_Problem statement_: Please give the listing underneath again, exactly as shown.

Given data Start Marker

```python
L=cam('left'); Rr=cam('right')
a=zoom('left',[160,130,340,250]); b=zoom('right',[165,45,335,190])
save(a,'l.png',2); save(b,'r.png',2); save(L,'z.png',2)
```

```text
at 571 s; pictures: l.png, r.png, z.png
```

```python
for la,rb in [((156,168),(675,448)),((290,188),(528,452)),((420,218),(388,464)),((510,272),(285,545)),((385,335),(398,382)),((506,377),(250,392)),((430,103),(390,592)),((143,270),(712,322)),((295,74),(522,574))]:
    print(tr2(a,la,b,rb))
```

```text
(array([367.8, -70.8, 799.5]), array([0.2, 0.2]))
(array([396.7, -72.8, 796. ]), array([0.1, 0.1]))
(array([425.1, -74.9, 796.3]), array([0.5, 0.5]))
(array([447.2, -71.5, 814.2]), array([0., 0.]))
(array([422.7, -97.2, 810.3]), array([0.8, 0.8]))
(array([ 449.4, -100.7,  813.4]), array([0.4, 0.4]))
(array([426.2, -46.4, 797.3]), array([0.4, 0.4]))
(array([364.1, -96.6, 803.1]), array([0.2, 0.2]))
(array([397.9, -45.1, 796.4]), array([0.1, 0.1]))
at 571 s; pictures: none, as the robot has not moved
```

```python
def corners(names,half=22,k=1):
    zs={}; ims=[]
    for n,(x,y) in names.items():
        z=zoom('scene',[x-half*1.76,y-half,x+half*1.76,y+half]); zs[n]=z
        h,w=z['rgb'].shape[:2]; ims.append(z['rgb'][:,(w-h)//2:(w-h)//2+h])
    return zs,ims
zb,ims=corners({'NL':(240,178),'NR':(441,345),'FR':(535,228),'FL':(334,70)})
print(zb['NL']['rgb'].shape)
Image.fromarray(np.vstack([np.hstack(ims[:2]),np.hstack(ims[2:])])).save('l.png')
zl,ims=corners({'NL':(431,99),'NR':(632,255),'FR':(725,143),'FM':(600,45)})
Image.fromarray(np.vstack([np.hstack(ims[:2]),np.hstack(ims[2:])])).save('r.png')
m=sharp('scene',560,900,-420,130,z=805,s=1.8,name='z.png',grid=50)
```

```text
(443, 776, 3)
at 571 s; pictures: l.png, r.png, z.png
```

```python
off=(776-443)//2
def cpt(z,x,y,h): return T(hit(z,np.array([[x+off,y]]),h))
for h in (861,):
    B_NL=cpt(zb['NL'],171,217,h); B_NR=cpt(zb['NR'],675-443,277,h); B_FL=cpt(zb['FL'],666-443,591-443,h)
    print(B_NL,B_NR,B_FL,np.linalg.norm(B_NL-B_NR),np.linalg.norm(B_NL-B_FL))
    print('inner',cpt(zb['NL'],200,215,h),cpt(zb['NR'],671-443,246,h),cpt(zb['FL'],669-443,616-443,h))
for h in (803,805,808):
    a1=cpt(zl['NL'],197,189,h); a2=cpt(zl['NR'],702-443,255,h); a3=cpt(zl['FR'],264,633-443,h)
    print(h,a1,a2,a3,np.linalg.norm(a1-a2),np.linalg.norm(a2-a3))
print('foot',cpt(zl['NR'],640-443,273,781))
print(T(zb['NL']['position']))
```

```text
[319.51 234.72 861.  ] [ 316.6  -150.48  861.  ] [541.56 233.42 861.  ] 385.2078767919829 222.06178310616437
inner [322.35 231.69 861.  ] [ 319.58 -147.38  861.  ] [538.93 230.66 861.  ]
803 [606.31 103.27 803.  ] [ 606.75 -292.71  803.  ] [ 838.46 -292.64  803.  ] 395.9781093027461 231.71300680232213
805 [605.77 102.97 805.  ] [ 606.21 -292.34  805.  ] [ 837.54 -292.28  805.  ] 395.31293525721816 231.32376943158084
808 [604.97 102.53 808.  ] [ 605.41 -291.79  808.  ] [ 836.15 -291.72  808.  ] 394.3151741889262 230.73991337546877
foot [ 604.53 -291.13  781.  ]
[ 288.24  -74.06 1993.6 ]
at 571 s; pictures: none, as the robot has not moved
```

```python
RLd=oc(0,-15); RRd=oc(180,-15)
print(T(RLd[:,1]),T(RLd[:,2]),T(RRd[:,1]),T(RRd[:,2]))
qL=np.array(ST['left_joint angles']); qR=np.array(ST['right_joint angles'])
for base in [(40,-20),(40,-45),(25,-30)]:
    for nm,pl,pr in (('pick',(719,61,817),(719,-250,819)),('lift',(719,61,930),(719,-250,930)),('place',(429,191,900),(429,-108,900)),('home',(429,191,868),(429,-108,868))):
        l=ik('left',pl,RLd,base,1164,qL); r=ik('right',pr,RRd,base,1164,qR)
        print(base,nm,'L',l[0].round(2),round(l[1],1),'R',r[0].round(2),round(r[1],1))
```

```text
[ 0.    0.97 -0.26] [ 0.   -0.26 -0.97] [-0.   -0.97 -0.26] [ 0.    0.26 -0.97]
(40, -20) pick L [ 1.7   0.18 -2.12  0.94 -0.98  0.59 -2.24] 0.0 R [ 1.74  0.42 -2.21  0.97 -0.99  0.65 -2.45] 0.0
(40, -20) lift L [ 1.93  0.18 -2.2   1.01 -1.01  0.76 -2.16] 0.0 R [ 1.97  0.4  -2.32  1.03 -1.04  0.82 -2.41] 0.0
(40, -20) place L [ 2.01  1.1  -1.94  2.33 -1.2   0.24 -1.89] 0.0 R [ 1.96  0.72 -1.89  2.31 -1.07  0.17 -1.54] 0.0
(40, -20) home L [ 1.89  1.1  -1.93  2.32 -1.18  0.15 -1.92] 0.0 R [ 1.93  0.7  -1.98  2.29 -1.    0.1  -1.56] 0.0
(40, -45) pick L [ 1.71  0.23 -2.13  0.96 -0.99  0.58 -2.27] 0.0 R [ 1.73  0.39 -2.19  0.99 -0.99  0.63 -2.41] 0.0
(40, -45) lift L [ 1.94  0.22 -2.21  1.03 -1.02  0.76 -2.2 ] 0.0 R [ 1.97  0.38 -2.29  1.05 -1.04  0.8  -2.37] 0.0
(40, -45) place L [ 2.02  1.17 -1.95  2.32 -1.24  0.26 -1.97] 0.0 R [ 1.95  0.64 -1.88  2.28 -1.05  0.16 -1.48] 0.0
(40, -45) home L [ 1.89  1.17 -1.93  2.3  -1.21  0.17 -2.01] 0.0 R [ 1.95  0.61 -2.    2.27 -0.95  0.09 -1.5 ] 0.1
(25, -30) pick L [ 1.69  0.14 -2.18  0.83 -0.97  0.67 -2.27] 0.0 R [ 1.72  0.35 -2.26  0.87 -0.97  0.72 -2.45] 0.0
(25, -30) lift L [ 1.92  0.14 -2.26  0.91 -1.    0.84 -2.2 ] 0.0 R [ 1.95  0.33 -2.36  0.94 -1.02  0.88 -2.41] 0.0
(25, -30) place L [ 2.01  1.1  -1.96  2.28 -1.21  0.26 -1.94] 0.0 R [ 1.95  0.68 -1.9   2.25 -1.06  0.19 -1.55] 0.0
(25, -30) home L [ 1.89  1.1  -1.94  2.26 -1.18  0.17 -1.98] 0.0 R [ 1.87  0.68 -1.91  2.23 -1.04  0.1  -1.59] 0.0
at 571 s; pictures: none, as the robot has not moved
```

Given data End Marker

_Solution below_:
```python
L=cam('left'); Rr=cam('right')
a=zoom('left',[160,130,340,250]); b=zoom('right',[165,45,335,190])
save(a,'l.png',2); save(b,'r.png',2); save(L,'z.png',2)
```

```text
at 571 s; pictures: l.png, r.png, z.png
```

```python
for la,rb in [((156,168),(675,448)),((290,188),(528,452)),((420,218),(388,464)),((510,272),(285,545)),((385,335),(398,382)),((506,377),(250,392)),((430,103),(390,592)),((143,270),(712,322)),((295,74),(522,574))]:
    print(tr2(a,la,b,rb))
```

```text
(array([367.8, -70.8, 799.5]), array([0.2, 0.2]))
(array([396.7, -72.8, 796. ]), array([0.1, 0.1]))
(array([425.1, -74.9, 796.3]), array([0.5, 0.5]))
(array([447.2, -71.5, 814.2]), array([0., 0.]))
(array([422.7, -97.2, 810.3]), array([0.8, 0.8]))
(array([ 449.4, -100.7,  813.4]), array([0.4, 0.4]))
(array([426.2, -46.4, 797.3]), array([0.4, 0.4]))
(array([364.1, -96.6, 803.1]), array([0.2, 0.2]))
(array([397.9, -45.1, 796.4]), array([0.1, 0.1]))
at 571 s; pictures: none, as the robot has not moved
```

```python
def corners(names,half=22,k=1):
    zs={}; ims=[]
    for n,(x,y) in names.items():
        z=zoom('scene',[x-half*1.76,y-half,x+half*1.76,y+half]); zs[n]=z
        h,w=z['rgb'].shape[:2]; ims.append(z['rgb'][:,(w-h)//2:(w-h)//2+h])
    return zs,ims
zb,ims=corners({'NL':(240,178),'NR':(441,345),'FR':(535,228),'FL':(334,70)})
print(zb['NL']['rgb'].shape)
Image.fromarray(np.vstack([np.hstack(ims[:2]),np.hstack(ims[2:])])).save('l.png')
zl,ims=corners({'NL':(431,99),'NR':(632,255),'FR':(725,143),'FM':(600,45)})
Image.fromarray(np.vstack([np.hstack(ims[:2]),np.hstack(ims[2:])])).save('r.png')
m=sharp('scene',560,900,-420,130,z=805,s=1.8,name='z.png',grid=50)
```

```text
(443, 776, 3)
at 571 s; pictures: l.png, r.png, z.png
```

```python
off=(776-443)//2
def cpt(z,x,y,h): return T(hit(z,np.array([[x+off,y]]),h))
for h in (861,):
    B_NL=cpt(zb['NL'],171,217,h); B_NR=cpt(zb['NR'],675-443,277,h); B_FL=cpt(zb['FL'],666-443,591-443,h)
    print(B_NL,B_NR,B_FL,np.linalg.norm(B_NL-B_NR),np.linalg.norm(B_NL-B_FL))
    print('inner',cpt(zb['NL'],200,215,h),cpt(zb['NR'],671-443,246,h),cpt(zb['FL'],669-443,616-443,h))
for h in (803,805,808):
    a1=cpt(zl['NL'],197,189,h); a2=cpt(zl['NR'],702-443,255,h); a3=cpt(zl['FR'],264,633-443,h)
    print(h,a1,a2,a3,np.linalg.norm(a1-a2),np.linalg.norm(a2-a3))
print('foot',cpt(zl['NR'],640-443,273,781))
print(T(zb['NL']['position']))
```

```text
[319.51 234.72 861.  ] [ 316.6  -150.48  861.  ] [541.56 233.42 861.  ] 385.2078767919829 222.06178310616437
inner [322.35 231.69 861.  ] [ 319.58 -147.38  861.  ] [538.93 230.66 861.  ]
803 [606.31 103.27 803.  ] [ 606.75 -292.71  803.  ] [ 838.46 -292.64  803.  ] 395.9781093027461 231.71300680232213
805 [605.77 102.97 805.  ] [ 606.21 -292.34  805.  ] [ 837.54 -292.28  805.  ] 395.31293525721816 231.32376943158084
808 [604.97 102.53 808.  ] [ 605.41 -291.79  808.  ] [ 836.15 -291.72  808.  ] 394.3151741889262 230.73991337546877
foot [ 604.53 -291.13  781.  ]
[ 288.24  -74.06 1993.6 ]
at 571 s; pictures: none, as the robot has not moved
```

```python
RLd=oc(0,-15); RRd=oc(180,-15)
print(T(RLd[:,1]),T(RLd[:,2]),T(RRd[:,1]),T(RRd[:,2]))
qL=np.array(ST['left_joint angles']); qR=np.array(ST['right_joint angles'])
for base in [(40,-20),(40,-45),(25,-30)]:
    for nm,pl,pr in (('pick',(719,61,817),(719,-250,819)),('lift',(719,61,930),(719,-250,930)),('place',(429,191,900),(429,-108,900)),('home',(429,191,868),(429,-108,868))):
        l=ik('left',pl,RLd,base,1164,qL); r=ik('right',pr,RRd,base,1164,qR)
        print(base,nm,'L',l[0].round(2),round(l[1],1),'R',r[0].round(2),round(r[1],1))
```

```text
[ 0.    0.97 -0.26] [ 0.   -0.26 -0.97] [-0.   -0.97 -0.26] [ 0.    0.26 -0.97]
(40, -20) pick L [ 1.7   0.18 -2.12  0.94 -0.98  0.59 -2.24] 0.0 R [ 1.74  0.42 -2.21  0.97 -0.99  0.65 -2.45] 0.0
(40, -20) lift L [ 1.93  0.18 -2.2   1.01 -1.01  0.76 -2.16] 0.0 R [ 1.97  0.4  -2.32  1.03 -1.04  0.82 -2.41] 0.0
(40, -20) place L [ 2.01  1.1  -1.94  2.33 -1.2   0.24 -1.89] 0.0 R [ 1.96  0.72 -1.89  2.31 -1.07  0.17 -1.54] 0.0
(40, -20) home L [ 1.89  1.1  -1.93  2.32 -1.18  0.15 -1.92] 0.0 R [ 1.93  0.7  -1.98  2.29 -1.    0.1  -1.56] 0.0
(40, -45) pick L [ 1.71  0.23 -2.13  0.96 -0.99  0.58 -2.27] 0.0 R [ 1.73  0.39 -2.19  0.99 -0.99  0.63 -2.41] 0.0
(40, -45) lift L [ 1.94  0.22 -2.21  1.03 -1.02  0.76 -2.2 ] 0.0 R [ 1.97  0.38 -2.29  1.05 -1.04  0.8  -2.37] 0.0
(40, -45) place L [ 2.02  1.17 -1.95  2.32 -1.24  0.26 -1.97] 0.0 R [ 1.95  0.64 -1.88  2.28 -1.05  0.16 -1.48] 0.0
(40, -45) home L [ 1.89  1.17 -1.93  2.3  -1.21  0.17 -2.01] 0.0 R [ 1.95  0.61 -2.    2.27 -0.95  0.09 -1.5 ] 0.1
(25, -30) pick L [ 1.69  0.14 -2.18  0.83 -0.97  0.67 -2.27] 0.0 R [ 1.72  0.35 -2.26  0.87 -0.97  0.72 -2.45] 0.0
(25, -30) lift L [ 1.92  0.14 -2.26  0.91 -1.    0.84 -2.2 ] 0.0 R [ 1.95  0.33 -2.36  0.94 -1.02  0.88 -2.41] 0.0
(25, -30) place L [ 2.01  1.1  -1.96  2.28 -1.21  0.26 -1.94] 0.0 R [ 1.95  0.68 -1.9   2.25 -1.06  0.19 -1.55] 0.0
(25, -30) home L [ 1.89  1.1  -1.94  2.26 -1.18  0.17 -1.98] 0.0 R [ 1.87  0.68 -1.91  2.23 -1.04  0.1  -1.59] 0.0
at 571 s; pictures: none, as the robot has not moved
```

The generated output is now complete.